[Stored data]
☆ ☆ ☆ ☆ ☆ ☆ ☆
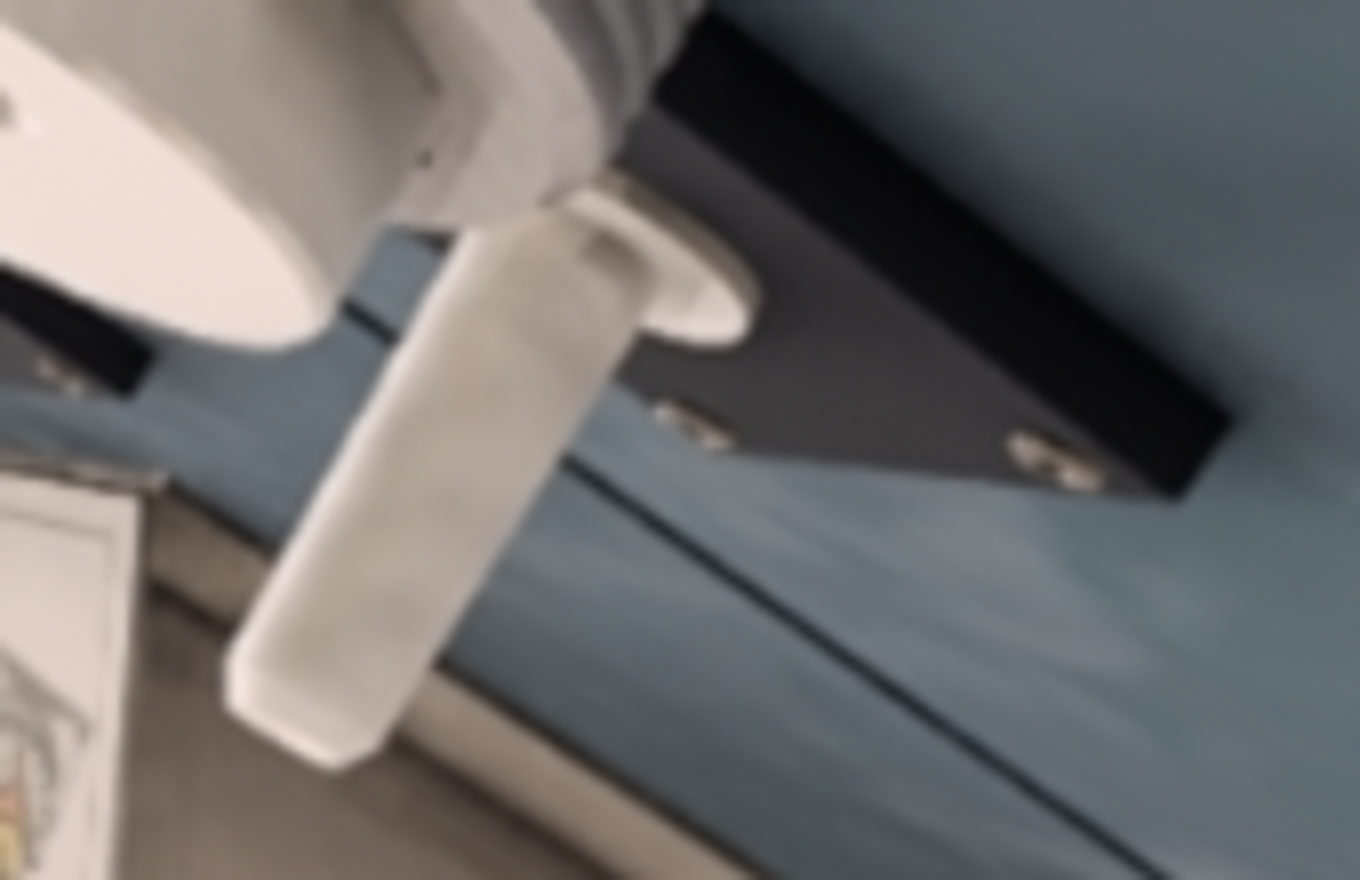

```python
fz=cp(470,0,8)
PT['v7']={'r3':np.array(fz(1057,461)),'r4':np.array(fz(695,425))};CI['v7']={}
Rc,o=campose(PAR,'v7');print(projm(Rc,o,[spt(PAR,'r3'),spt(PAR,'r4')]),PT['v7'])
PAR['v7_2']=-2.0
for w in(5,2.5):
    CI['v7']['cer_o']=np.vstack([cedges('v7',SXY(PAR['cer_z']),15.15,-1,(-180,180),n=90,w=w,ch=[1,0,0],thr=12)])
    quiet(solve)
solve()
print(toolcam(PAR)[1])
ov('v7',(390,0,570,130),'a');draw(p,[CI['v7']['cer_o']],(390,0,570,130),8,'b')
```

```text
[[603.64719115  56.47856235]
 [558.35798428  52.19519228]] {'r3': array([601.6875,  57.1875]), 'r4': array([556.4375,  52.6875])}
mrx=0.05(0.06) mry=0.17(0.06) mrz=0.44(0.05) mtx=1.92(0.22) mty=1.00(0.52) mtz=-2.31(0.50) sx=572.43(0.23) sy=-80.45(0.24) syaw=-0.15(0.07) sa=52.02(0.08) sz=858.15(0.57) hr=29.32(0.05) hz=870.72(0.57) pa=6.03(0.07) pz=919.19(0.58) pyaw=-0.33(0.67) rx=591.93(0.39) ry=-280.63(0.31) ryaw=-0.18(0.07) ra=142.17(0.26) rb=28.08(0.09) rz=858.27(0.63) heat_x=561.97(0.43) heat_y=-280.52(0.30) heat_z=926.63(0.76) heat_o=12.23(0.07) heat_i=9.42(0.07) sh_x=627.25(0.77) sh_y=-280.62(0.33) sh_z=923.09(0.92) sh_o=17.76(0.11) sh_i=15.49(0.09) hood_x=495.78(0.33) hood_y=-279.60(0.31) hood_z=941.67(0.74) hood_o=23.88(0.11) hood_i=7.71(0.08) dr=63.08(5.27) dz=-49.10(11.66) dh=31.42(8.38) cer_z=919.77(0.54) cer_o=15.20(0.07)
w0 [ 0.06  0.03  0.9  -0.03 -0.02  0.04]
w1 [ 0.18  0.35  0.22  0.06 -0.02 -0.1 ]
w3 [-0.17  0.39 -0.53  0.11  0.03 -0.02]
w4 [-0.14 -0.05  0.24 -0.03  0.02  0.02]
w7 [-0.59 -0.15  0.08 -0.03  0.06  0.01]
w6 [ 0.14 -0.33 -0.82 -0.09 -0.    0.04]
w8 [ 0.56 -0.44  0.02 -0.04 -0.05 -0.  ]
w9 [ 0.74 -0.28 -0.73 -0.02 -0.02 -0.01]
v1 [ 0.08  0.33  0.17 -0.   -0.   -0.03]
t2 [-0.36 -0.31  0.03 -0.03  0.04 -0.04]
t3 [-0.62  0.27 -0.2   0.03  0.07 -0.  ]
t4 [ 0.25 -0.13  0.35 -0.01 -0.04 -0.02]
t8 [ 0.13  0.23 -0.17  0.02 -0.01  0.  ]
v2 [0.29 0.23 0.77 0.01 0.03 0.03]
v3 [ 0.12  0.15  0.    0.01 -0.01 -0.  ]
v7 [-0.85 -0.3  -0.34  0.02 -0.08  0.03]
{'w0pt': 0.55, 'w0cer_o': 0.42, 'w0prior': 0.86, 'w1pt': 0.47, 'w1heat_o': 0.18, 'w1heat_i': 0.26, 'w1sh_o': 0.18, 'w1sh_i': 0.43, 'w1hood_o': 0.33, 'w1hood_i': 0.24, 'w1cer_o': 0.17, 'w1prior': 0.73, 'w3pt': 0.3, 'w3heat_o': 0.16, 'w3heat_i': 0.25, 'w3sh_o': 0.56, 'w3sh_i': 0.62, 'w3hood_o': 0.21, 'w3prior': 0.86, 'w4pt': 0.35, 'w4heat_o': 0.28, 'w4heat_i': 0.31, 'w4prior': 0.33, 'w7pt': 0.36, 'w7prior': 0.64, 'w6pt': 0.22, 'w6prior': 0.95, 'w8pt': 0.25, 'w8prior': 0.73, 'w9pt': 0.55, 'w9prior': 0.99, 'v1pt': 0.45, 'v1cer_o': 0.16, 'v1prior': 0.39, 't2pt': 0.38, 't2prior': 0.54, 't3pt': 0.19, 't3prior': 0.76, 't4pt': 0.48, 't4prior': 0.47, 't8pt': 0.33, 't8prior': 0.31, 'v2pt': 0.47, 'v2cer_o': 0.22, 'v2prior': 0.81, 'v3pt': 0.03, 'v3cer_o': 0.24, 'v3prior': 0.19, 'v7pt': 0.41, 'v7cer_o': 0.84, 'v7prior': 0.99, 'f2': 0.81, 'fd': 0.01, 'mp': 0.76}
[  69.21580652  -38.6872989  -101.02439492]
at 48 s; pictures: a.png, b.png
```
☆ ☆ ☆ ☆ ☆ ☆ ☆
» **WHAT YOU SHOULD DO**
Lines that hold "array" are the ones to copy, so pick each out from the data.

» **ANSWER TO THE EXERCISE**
PT['v7']={'r3':np.array(fz(1057,461)),'r4':np.array(fz(695,425))};CI['v7']={}
 [558.35798428  52.19519228]] {'r3': array([601.6875,  57.1875]), 'r4': array([556.4375,  52.6875])}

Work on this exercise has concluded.